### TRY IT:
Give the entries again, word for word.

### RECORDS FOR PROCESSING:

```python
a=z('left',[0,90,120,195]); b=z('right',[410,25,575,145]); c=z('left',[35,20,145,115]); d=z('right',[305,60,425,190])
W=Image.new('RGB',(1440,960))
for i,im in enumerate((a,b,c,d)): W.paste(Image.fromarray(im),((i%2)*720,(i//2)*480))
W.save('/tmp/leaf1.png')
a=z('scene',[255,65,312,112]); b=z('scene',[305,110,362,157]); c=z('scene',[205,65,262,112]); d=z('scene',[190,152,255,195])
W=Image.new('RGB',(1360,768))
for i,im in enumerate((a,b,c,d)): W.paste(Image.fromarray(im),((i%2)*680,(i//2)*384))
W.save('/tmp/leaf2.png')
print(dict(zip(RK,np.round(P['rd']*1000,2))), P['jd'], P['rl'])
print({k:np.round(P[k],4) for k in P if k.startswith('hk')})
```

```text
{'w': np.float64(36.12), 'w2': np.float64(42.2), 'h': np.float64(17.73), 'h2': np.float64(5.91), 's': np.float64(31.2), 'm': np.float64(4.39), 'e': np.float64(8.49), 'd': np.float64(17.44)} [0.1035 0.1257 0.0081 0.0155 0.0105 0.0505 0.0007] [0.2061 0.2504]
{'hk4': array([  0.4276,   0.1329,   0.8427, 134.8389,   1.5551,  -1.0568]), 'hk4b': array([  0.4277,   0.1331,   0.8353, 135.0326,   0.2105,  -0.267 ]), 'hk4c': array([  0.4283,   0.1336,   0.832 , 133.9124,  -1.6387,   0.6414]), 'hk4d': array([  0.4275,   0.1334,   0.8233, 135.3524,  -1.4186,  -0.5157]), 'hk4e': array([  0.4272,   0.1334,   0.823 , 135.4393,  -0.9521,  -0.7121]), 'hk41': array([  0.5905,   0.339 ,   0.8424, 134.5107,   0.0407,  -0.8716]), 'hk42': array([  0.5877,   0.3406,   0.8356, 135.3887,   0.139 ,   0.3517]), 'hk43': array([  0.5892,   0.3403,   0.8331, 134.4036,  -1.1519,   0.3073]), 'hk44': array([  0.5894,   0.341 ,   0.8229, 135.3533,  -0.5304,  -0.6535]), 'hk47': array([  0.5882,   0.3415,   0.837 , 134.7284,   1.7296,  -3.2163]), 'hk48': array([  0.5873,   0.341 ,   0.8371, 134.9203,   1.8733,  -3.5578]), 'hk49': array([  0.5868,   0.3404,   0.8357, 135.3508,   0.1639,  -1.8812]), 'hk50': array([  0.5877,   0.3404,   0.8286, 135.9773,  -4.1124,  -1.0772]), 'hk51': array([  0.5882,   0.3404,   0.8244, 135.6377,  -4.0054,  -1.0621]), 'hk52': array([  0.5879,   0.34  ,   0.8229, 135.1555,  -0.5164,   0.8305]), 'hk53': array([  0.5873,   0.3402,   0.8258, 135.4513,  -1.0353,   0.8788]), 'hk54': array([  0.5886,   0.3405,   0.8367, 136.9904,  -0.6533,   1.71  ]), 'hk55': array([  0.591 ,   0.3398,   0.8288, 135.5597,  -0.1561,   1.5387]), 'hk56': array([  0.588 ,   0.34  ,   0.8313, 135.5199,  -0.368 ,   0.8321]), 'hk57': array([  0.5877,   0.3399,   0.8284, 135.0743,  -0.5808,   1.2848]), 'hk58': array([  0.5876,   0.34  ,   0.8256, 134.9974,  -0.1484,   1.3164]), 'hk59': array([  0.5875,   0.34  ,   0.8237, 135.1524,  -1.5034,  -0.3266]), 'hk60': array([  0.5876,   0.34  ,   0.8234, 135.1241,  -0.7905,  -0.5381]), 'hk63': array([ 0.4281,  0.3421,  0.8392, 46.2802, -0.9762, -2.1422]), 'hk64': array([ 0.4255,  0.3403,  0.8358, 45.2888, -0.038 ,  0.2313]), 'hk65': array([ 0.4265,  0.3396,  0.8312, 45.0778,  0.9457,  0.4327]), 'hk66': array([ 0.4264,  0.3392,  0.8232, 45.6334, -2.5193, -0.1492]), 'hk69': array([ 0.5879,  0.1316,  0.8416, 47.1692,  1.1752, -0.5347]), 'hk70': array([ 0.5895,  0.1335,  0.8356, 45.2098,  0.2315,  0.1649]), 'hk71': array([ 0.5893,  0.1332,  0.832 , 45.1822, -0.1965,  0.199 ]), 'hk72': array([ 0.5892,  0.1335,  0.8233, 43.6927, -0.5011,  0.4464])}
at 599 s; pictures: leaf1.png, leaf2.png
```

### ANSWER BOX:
```python
a=z('left',[0,90,120,195]); b=z('right',[410,25,575,145]); c=z('left',[35,20,145,115]); d=z('right',[305,60,425,190])
W=Image.new('RGB',(1440,960))
for i,im in enumerate((a,b,c,d)): W.paste(Image.fromarray(im),((i%2)*720,(i//2)*480))
W.save('/tmp/leaf1.png')
a=z('scene',[255,65,312,112]); b=z('scene',[305,110,362,157]); c=z('scene',[205,65,262,112]); d=z('scene',[190,152,255,195])
W=Image.new('RGB',(1360,768))
for i,im in enumerate((a,b,c,d)): W.paste(Image.fromarray(im),((i%2)*680,(i//2)*384))
W.save('/tmp/leaf2.png')
print(dict(zip(RK,np.round(P['rd']*1000,2))), P['jd'], P['rl'])
print({k:np.round(P[k],4) for k in P if k.startswith('hk')})
```

```text
{'w': np.float64(36.12), 'w2': np.float64(42.2), 'h': np.float64(17.73), 'h2': np.float64(5.91), 's': np.float64(31.2), 'm': np.float64(4.39), 'e': np.float64(8.49), 'd': np.float64(17.44)} [0.1035 0.1257 0.0081 0.0155 0.0105 0.0505 0.0007] [0.2061 0.2504]
{'hk4': array([  0.4276,   0.1329,   0.8427, 134.8389,   1.5551,  -1.0568]), 'hk4b': array([  0.4277,   0.1331,   0.8353, 135.0326,   0.2105,  -0.267 ]), 'hk4c': array([  0.4283,   0.1336,   0.832 , 133.9124,  -1.6387,   0.6414]), 'hk4d': array([  0.4275,   0.1334,   0.8233, 135.3524,  -1.4186,  -0.5157]), 'hk4e': array([  0.4272,   0.1334,   0.823 , 135.4393,  -0.9521,  -0.7121]), 'hk41': array([  0.5905,   0.339 ,   0.8424, 134.5107,   0.0407,  -0.8716]), 'hk42': array([  0.5877,   0.3406,   0.8356, 135.3887,   0.139 ,   0.3517]), 'hk43': array([  0.5892,   0.3403,   0.8331, 134.4036,  -1.1519,   0.3073]), 'hk44': array([  0.5894,   0.341 ,   0.8229, 135.3533,  -0.5304,  -0.6535]), 'hk47': array([  0.5882,   0.3415,   0.837 , 134.7284,   1.7296,  -3.2163]), 'hk48': array([  0.5873,   0.341 ,   0.8371, 134.9203,   1.8733,  -3.5578]), 'hk49': array([  0.5868,   0.3404,   0.8357, 135.3508,   0.1639,  -1.8812]), 'hk50': array([  0.5877,   0.3404,   0.8286, 135.9773,  -4.1124,  -1.0772]), 'hk51': array([  0.5882,   0.3404,   0.8244, 135.6377,  -4.0054,  -1.0621]), 'hk52': array([  0.5879,   0.34  ,   0.8229, 135.1555,  -0.5164,   0.8305]), 'hk53': array([  0.5873,   0.3402,   0.8258, 135.4513,  -1.0353,   0.8788]), 'hk54': array([  0.5886,   0.3405,   0.8367, 136.9904,  -0.6533,   1.71  ]), 'hk55': array([  0.591 ,   0.3398,   0.8288, 135.5597,  -0.1561,   1.5387]), 'hk56': array([  0.588 ,   0.34  ,   0.8313, 135.5199,  -0.368 ,   0.8321]), 'hk57': array([  0.5877,   0.3399,   0.8284, 135.0743,  -0.5808,   1.2848]), 'hk58': array([  0.5876,   0.34  ,   0.8256, 134.9974,  -0.1484,   1.3164]), 'hk59': array([  0.5875,   0.34  ,   0.8237, 135.1524,  -1.5034,  -0.3266]), 'hk60': array([  0.5876,   0.34  ,   0.8234, 135.1241,  -0.7905,  -0.5381]), 'hk63': array([ 0.4281,  0.3421,  0.8392, 46.2802, -0.9762, -2.1422]), 'hk64': array([ 0.4255,  0.3403,  0.8358, 45.2888, -0.038 ,  0.2313]), 'hk65': array([ 0.4265,  0.3396,  0.8312, 45.0778,  0.9457,  0.4327]), 'hk66': array([ 0.4264,  0.3392,  0.8232, 45.6334, -2.5193, -0.1492]), 'hk69': array([ 0.5879,  0.1316,  0.8416, 47.1692,  1.1752, -0.5347]), 'hk70': array([ 0.5895,  0.1335,  0.8356, 45.2098,  0.2315,  0.1649]), 'hk71': array([ 0.5893,  0.1332,  0.832 , 45.1822, -0.1965,  0.199 ]), 'hk72': array([ 0.5892,  0.1335,  0.8233, 43.6927, -0.5011,  0.4464])}
at 599 s; pictures: leaf1.png, leaf2.png
```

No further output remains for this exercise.